Ruby vs. Python comes down to the for loop (2021)

High-level views on Ruby vs Python

  • Many say the article overstates “for loop” differences; real gaps span imports, blocks, subclassing, chaining, metaprogramming, and philosophy.
  • Some see Ruby as extremely pleasant to write and highly productive; others prefer Python for readability, ubiquity, and its role as “better Perl/BASIC” and teaching language.
  • Several argue language choice mostly affects developer happiness; both are close enough that switching is feasible.

Rails, productivity, and alternatives

  • Strong praise for Rails as the default choice for early-stage SaaS: “use Rails unless there’s a very specific reason not to.”
  • Counterpoint: many new startups, especially YC-style, seem to choose full‑stack JavaScript instead.
  • Some insist Rails performance is generally fine; bottlenecks are usually database or architecture.
  • Before writing custom apps, multiple commenters advocate WordPress, spreadsheets, or vendors—anything that avoids bespoke code—though others warn about WordPress maintenance and security, preferring static sites plus simple workflows.

Async, performance, and implementations

  • One person prefers Python specifically for asyncio; others say Ruby’s async story is comparable and avoids “function coloring,” so asyncio is not a decisive advantage.
  • Python’s performance is criticized as pushing real workloads into C/C++/Fortran extensions; hope is pinned on upcoming JIT work.
  • Ruby is acknowledged as historically slow but improving (e.g., YJIT, alternative VMs like TruffleRuby); many value developer satisfaction over raw speed.

Ecosystem gaps: GUI, NLP, data/ML

  • For GUI work, both Ruby and Python are described as mediocre; using the platform’s primary language or JS/C++‑backed toolkits is recommended.
  • Ruby GUI options like Glimmer and faster runtimes are mentioned, but not widely validated in the thread.
  • Ruby NLP libraries exist but often appear unmaintained; consensus is that Python is the stronger choice for NLP, data science, and ML.

Language design, syntax, and readability

  • Ruby: praised for “everything is an expression,” Enumerable, blocks, chainable collection methods, and Smalltalk‑inspired control flow.
  • Critiques: noisy end delimiters, complex grammar (especially around interpolation), and heavy metaprogramming that can devolve into “magical” code and technical debt.
  • Python: praised as closer to pseudocode, with indentation‑based blocks improving visual clarity.
  • Critiques: inconsistent design (e.g., global sorted() vs list .sort() returning None, free functions vs methods), clunky syntax in places, and evolving “by fashion.”

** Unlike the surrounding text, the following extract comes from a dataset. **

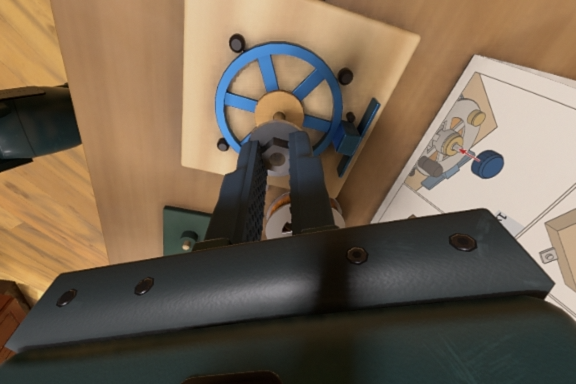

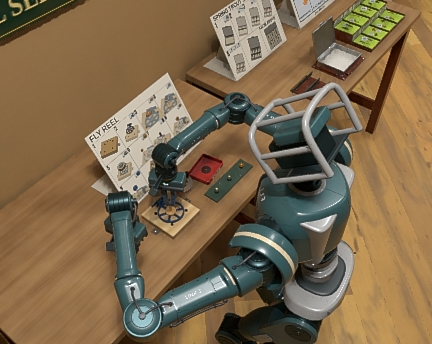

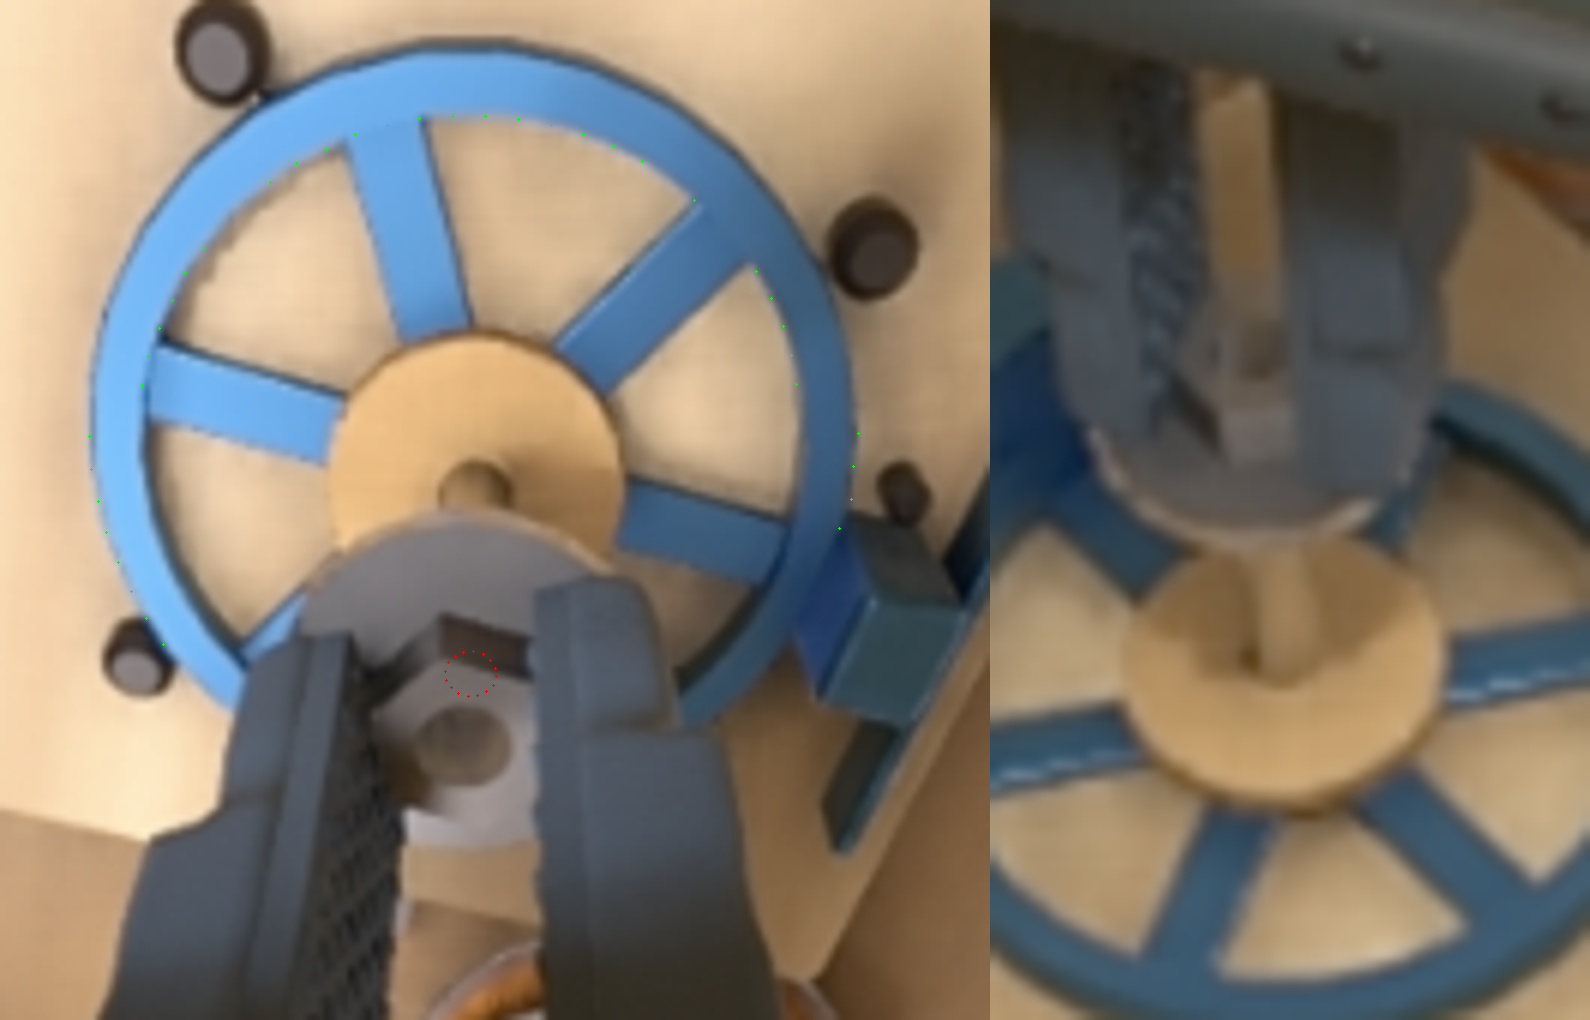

Iteration, for-loops, and collection APIs

  • Multiple Rubyists say they almost never use for; idiomatic Ruby uses each, map, select, etc., often via Enumerable after defining each.
  • Python has parallel mechanisms (yield, __iter__, collections.abc), and commenters note the article’s “Stuff” examples are unidiomatic in both languages.
  • Some propose that list comprehensions and limited lambdas in Python would have been a more meaningful contrast than for.

Typing, tooling, and maintainability

  • Python: type hints plus tools like Pyright/Pylance are seen as surprisingly effective, improving catchability of mistakes like my_list.sort() assignments.
  • Ruby: Sorbet is praised where used (e.g., for LSP support and method reference finding) but criticized for weak generics and limited adoption; many large codebases remain dynamically typed.
  • Several complain that Ruby’s dynamic features (runtime method creation, method_missing, Rails conventions) hurt grepability and newcomers’ understanding; others argue teams should restrict such patterns via linters and code review.

Numerics and beginner expectations

  • Debate around 1/2 behavior: Ruby returns 0 (integer division), Python 3 returns 0.5 (float), Python 2 used to match Ruby.
  • One side argues languages should match everyday math intuition, especially for novices and scientists; the other side defends integer division as conventional in many languages and stresses that all programmers must eventually learn about integer and floating‑point subtleties.